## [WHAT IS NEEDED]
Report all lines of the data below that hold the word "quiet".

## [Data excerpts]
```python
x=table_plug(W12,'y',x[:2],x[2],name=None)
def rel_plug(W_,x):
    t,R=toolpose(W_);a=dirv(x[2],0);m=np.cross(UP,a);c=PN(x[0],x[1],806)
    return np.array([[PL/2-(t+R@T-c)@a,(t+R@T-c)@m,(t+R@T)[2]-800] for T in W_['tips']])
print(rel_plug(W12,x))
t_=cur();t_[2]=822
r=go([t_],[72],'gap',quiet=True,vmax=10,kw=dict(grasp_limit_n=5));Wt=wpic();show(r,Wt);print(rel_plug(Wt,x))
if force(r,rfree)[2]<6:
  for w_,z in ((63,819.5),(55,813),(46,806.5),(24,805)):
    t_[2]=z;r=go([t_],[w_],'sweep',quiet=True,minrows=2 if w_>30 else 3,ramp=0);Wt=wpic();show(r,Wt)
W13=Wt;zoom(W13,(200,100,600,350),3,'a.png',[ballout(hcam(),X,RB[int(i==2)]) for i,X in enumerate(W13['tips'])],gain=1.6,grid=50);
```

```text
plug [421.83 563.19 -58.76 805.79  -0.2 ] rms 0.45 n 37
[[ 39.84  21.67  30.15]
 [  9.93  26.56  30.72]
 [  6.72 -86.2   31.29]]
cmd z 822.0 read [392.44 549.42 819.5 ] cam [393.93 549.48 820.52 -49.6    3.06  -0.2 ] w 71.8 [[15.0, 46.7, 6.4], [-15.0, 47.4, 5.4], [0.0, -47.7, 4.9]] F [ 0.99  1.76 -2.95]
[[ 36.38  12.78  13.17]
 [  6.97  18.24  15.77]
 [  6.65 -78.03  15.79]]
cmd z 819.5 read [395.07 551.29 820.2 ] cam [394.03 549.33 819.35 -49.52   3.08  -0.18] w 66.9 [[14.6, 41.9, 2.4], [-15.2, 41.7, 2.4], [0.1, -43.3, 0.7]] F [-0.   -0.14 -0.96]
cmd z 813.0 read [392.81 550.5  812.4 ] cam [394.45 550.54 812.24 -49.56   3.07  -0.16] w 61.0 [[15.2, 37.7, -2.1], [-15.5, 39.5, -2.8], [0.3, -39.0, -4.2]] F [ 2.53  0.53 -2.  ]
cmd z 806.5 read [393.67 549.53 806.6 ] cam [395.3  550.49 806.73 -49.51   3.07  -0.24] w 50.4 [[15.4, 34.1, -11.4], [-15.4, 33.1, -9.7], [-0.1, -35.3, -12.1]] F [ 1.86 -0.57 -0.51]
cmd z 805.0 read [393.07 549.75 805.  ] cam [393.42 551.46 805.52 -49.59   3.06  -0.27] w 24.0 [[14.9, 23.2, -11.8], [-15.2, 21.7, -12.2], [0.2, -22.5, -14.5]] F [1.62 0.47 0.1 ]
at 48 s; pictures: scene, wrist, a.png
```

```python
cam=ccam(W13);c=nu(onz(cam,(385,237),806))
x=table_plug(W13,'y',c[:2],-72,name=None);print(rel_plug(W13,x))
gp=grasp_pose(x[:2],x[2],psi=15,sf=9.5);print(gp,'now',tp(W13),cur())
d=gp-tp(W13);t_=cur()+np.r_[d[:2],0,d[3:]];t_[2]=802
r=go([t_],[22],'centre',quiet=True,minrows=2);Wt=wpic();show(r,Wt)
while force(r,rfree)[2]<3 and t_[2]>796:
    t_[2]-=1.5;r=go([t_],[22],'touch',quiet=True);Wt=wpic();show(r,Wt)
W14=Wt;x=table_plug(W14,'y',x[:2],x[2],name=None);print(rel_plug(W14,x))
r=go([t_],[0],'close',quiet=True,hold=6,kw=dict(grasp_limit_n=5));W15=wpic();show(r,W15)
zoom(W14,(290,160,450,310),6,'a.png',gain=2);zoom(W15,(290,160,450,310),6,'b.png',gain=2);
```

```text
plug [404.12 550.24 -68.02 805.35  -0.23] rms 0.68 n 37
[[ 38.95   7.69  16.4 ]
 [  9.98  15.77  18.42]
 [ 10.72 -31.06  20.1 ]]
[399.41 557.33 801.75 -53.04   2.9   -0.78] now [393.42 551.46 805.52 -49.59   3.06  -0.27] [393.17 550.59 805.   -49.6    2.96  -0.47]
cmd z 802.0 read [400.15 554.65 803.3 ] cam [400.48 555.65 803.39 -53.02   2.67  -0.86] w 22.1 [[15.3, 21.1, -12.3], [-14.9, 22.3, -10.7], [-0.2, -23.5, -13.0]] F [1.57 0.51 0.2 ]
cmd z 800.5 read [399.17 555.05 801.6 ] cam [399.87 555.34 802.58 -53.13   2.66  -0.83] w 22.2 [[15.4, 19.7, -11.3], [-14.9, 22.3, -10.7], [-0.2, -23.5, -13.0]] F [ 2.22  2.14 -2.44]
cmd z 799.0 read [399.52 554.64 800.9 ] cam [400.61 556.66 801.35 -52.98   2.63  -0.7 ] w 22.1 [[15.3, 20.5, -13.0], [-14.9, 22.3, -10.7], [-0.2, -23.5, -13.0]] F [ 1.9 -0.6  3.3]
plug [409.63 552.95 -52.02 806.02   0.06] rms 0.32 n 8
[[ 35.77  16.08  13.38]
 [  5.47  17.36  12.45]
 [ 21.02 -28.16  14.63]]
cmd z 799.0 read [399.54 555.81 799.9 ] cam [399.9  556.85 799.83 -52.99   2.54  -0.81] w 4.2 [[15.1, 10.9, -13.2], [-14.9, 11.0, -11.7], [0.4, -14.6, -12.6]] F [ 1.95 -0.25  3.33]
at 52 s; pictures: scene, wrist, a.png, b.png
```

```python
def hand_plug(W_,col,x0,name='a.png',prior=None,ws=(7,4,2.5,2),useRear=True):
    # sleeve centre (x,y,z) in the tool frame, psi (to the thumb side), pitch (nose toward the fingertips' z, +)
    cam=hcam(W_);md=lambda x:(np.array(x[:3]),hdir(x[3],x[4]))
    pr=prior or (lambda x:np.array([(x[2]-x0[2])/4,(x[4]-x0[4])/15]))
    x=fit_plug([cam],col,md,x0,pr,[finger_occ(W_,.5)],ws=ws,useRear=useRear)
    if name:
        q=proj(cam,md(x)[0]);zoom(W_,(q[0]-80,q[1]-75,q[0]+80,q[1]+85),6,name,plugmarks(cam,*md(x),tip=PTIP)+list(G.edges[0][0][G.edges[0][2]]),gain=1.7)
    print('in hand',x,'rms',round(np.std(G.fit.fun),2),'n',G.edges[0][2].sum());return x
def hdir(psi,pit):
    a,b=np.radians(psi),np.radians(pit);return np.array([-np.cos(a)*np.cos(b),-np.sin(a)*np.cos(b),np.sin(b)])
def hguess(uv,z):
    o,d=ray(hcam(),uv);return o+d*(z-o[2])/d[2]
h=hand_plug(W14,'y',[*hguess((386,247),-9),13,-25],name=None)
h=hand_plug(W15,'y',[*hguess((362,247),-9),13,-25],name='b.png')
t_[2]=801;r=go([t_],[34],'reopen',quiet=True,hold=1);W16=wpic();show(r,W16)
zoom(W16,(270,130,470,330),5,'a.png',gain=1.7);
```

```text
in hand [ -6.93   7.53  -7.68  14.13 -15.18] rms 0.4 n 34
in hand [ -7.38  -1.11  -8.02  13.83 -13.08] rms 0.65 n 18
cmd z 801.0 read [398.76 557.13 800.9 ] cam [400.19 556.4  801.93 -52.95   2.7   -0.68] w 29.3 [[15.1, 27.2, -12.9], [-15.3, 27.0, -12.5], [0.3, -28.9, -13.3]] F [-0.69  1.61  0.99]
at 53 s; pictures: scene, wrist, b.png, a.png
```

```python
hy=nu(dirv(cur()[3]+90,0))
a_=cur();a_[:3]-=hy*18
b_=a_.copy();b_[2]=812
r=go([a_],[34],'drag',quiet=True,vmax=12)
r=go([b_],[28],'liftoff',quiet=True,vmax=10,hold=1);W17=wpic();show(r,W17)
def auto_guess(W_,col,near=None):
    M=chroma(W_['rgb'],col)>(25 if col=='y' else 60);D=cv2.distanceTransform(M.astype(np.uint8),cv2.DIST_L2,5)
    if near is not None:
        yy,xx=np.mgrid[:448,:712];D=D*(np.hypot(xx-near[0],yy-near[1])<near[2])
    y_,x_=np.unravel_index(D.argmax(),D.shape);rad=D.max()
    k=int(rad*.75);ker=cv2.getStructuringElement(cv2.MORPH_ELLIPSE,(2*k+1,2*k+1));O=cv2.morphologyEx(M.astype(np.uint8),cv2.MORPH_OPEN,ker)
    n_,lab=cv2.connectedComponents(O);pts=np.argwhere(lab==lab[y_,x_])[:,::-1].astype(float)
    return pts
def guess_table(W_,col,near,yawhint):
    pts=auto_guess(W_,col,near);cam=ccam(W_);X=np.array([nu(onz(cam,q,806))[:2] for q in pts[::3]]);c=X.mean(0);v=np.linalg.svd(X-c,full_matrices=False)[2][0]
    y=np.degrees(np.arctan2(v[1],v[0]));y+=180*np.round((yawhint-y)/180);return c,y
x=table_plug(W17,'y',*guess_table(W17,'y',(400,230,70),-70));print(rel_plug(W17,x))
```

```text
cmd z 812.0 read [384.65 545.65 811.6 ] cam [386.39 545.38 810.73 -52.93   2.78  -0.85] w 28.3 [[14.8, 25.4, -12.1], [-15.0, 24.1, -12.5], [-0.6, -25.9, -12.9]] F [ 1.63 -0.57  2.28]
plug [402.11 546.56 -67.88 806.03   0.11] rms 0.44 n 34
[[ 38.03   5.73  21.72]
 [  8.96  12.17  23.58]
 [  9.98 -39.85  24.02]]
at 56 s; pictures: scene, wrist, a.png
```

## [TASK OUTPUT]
r=go([t_],[72],'gap',quiet=True,vmax=10,kw=dict(grasp_limit_n=5));Wt=wpic();show(r,Wt);print(rel_plug(Wt,x))
    t_[2]=z;r=go([t_],[w_],'sweep',quiet=True,minrows=2 if w_>30 else 3,ramp=0);Wt=wpic();show(r,Wt)
r=go([t_],[22],'centre',quiet=True,minrows=2);Wt=wpic();show(r,Wt)
    t_[2]-=1.5;r=go([t_],[22],'touch',quiet=True);Wt=wpic();show(r,Wt)
r=go([t_],[0],'close',quiet=True,hold=6,kw=dict(grasp_limit_n=5));W15=wpic();show(r,W15)
t_[2]=801;r=go([t_],[34],'reopen',quiet=True,hold=1);W16=wpic();show(r,W16)
r=go([a_],[34],'drag',quiet=True,vmax=12)
r=go([b_],[28],'liftoff',quiet=True,vmax=10,hold=1);W17=wpic();show(r,W17)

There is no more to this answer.